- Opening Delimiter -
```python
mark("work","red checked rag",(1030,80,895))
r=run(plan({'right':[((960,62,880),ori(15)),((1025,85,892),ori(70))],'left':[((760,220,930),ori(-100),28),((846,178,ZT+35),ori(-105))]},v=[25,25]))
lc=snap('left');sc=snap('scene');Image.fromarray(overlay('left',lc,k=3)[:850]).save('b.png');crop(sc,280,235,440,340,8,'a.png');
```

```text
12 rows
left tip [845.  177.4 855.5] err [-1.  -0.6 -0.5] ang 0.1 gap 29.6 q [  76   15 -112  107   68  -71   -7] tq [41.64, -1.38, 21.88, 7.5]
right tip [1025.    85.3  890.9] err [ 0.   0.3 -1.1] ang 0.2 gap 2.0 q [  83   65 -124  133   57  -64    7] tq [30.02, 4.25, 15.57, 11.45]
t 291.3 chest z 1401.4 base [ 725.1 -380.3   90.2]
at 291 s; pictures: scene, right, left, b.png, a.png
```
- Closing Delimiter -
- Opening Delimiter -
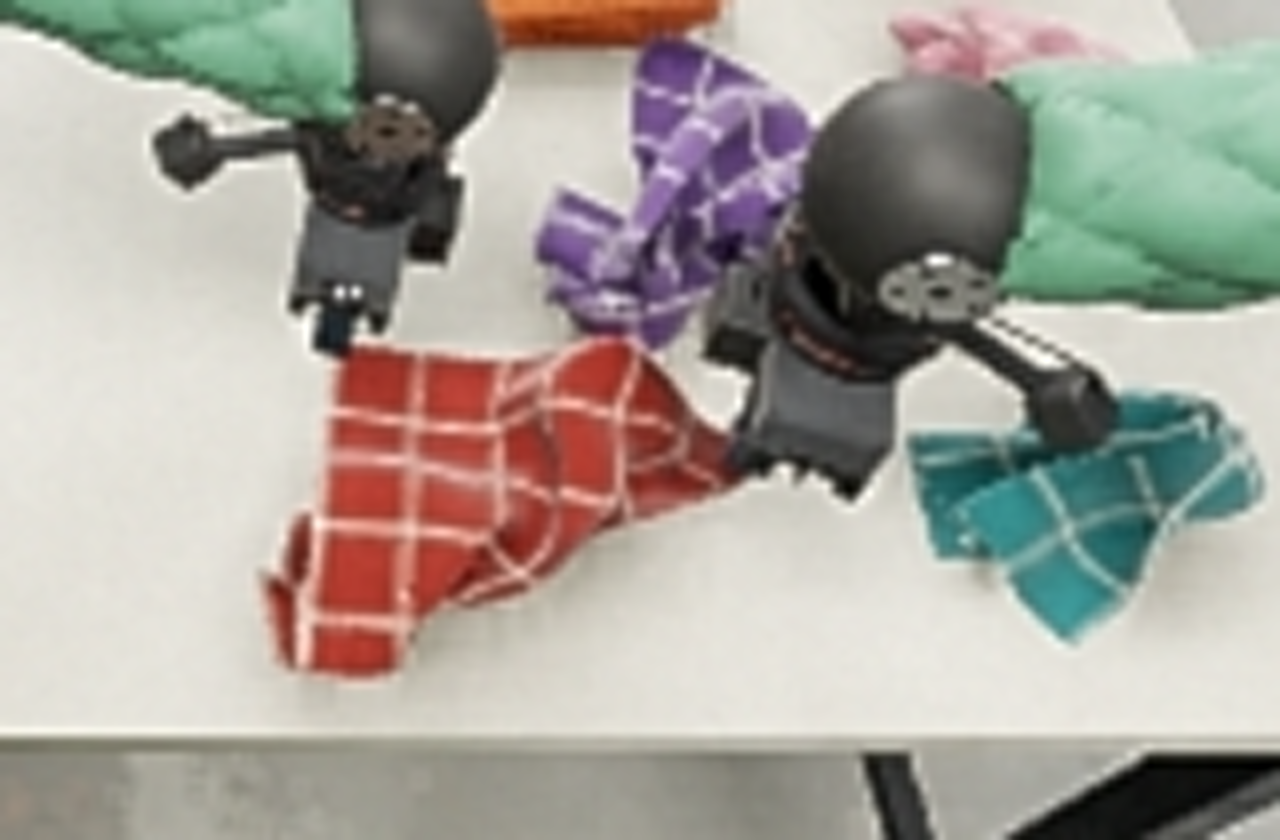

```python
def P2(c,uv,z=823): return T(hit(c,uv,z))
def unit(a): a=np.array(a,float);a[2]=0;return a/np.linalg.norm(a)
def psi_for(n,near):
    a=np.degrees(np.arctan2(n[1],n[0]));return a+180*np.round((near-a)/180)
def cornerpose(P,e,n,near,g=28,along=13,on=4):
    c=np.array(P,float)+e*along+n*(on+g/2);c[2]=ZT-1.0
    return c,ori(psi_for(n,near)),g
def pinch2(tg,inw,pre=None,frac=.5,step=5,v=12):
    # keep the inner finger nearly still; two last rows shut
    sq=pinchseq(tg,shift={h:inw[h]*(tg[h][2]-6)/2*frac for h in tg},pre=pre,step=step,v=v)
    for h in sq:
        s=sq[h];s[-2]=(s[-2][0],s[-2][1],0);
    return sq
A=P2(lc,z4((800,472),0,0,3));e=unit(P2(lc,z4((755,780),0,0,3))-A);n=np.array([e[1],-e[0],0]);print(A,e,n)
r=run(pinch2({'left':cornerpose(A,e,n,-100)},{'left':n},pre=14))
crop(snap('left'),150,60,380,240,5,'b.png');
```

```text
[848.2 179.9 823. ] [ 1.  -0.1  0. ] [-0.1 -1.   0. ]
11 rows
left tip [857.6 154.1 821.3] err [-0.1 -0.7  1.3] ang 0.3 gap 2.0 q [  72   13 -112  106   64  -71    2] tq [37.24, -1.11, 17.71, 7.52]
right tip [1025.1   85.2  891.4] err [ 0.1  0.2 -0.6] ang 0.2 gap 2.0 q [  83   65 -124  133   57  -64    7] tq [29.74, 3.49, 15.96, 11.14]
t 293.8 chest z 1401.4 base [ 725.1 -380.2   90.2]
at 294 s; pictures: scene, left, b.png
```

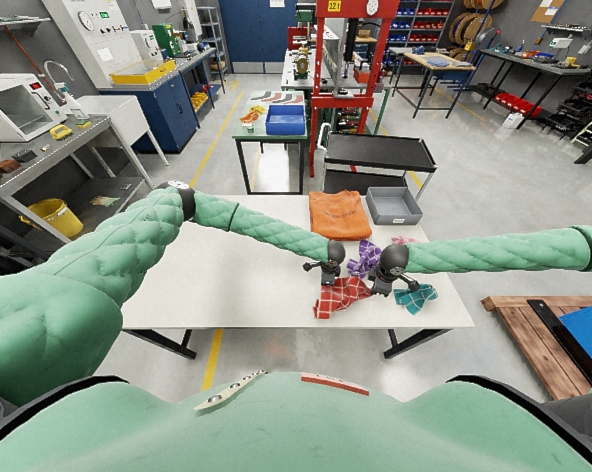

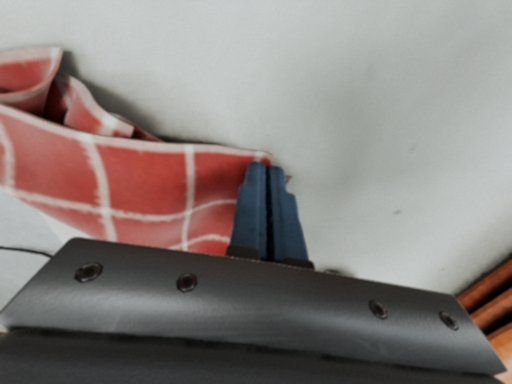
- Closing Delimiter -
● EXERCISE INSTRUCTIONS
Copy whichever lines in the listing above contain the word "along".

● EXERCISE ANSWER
def cornerpose(P,e,n,near,g=28,along=13,on=4):
    c=np.array(P,float)+e*along+n*(on+g/2);c[2]=ZT-1.0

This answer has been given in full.